#20books of summerBook Reviews

Summer reading 2017 #20booksofsummer

Twenty Books of Summer hosted by Cathy at 746books is about to begin so I can’t procrastinate much longer about the books I’m putting on my list to read.  This is about the third version I’ve created.  I’ve gone for a mix of classics from my Classics Club project, some Booker prize winners (only nine more to read in this project), some translated fiction and a few by authors from Wales.  All of these are on my ‘owned but not read’ shelves.

I know I’ll never manage to read 20 books between June 1 and September 3 (that’s 7 books a month) so I’m going for the 15 books of summer option. But since past experience tells me the minute a book goes on a list its appeal for me diminishes, I’ve listed 20 books anyway in the hope that this, plus the mixture of genres/styles I’ve chosen will give me plenty of choices to suit all moods.

Here’s my  20 Books for summer 2017 list – click on the titles to read the description on Goodreads:

Update as of August 17, 2017: 11 read. One abandoned.

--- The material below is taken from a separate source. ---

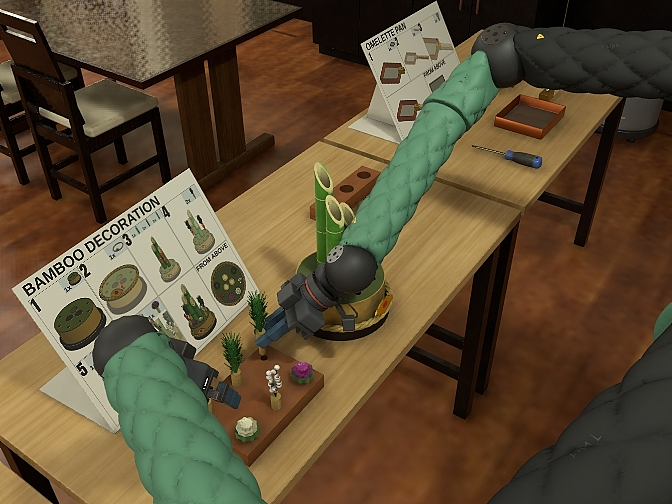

1. A Room of One’s Own by Virginia Woolf Read August 2017

room of ones own-1

One that featured on my post about books that have been on my ‘to read’ list for many years. Following several comments from bloggers about how good this is, I’m persuaded it’s time to just get on and read this.

2. We Have Always Lived In the Castle by Shirley Jackson Read July 2017

always lived in the castle-1

I’d not heard of Shirley Jackson until I started listening to some book podcasts and kept hearing about this but since it’s considered  Jackson’s masterpiece it feels like the right place to begin exploring her work.

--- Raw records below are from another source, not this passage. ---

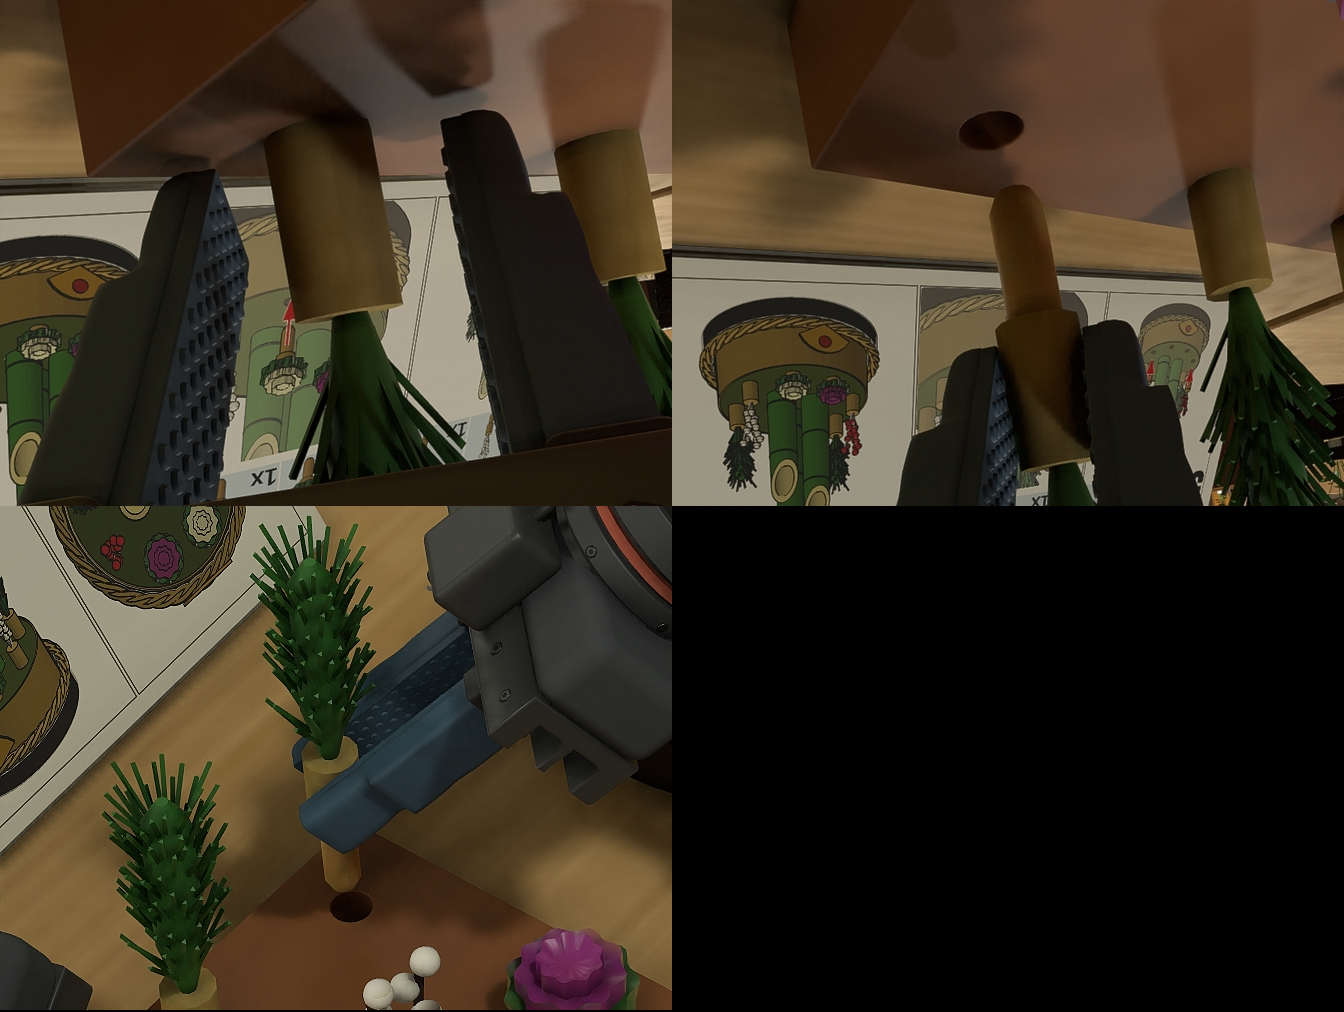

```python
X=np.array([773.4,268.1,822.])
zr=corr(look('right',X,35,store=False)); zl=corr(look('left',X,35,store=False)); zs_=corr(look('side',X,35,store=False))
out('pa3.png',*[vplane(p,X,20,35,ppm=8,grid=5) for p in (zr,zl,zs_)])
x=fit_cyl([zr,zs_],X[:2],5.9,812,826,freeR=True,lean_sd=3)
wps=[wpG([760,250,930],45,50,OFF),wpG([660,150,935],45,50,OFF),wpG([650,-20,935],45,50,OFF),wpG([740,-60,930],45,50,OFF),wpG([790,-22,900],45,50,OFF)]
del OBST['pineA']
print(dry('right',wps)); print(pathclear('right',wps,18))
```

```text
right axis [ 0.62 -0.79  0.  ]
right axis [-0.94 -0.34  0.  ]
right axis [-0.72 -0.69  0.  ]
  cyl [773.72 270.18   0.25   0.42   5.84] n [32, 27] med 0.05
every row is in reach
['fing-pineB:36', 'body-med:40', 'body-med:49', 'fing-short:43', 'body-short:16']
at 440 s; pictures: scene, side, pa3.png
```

3. Good Behaviour by Molly Keane Read August 2017

good-behaviour -1

I bought this in a library sale (unfortunately my edition has a less attractive cover than this one but I couldn’t find that image).  It’s the first novel Keane published after a writing break triggered by the death of her husband and was the first time she used her real name (rather than her pseudonym of M. J Farrell. I’ve read only one book by her – Devoted Ladies which I enjoyed but didn’t love. I’m hoping Good Behaviour comes up trumps because so many other readers seem to love her work.

4. Jamaica Inn by Daphne du Maurier (Read June 2017)

jamaica inn-1

Inspired by the real life Jamaica Inn on Bodmin Moor at which du Maurier stayed in 1930, this is a tale about a  group of murderous wreckers who run ships aground, kill the sailors and steal the cargo. I was disappointed by the last du Maurier I read (My Cousin Rachel) so am hoping this proves more enjoyable.

5. The Finkler Question  by Howard Jacobson (part read)

finkler question-1

This won the Booker Prize in 2010, becoming the first comic novel to win the prize since Kingsley Amis’s The Old Devils in 1986. Opinions are greatly divided on this book amongst the blogging community.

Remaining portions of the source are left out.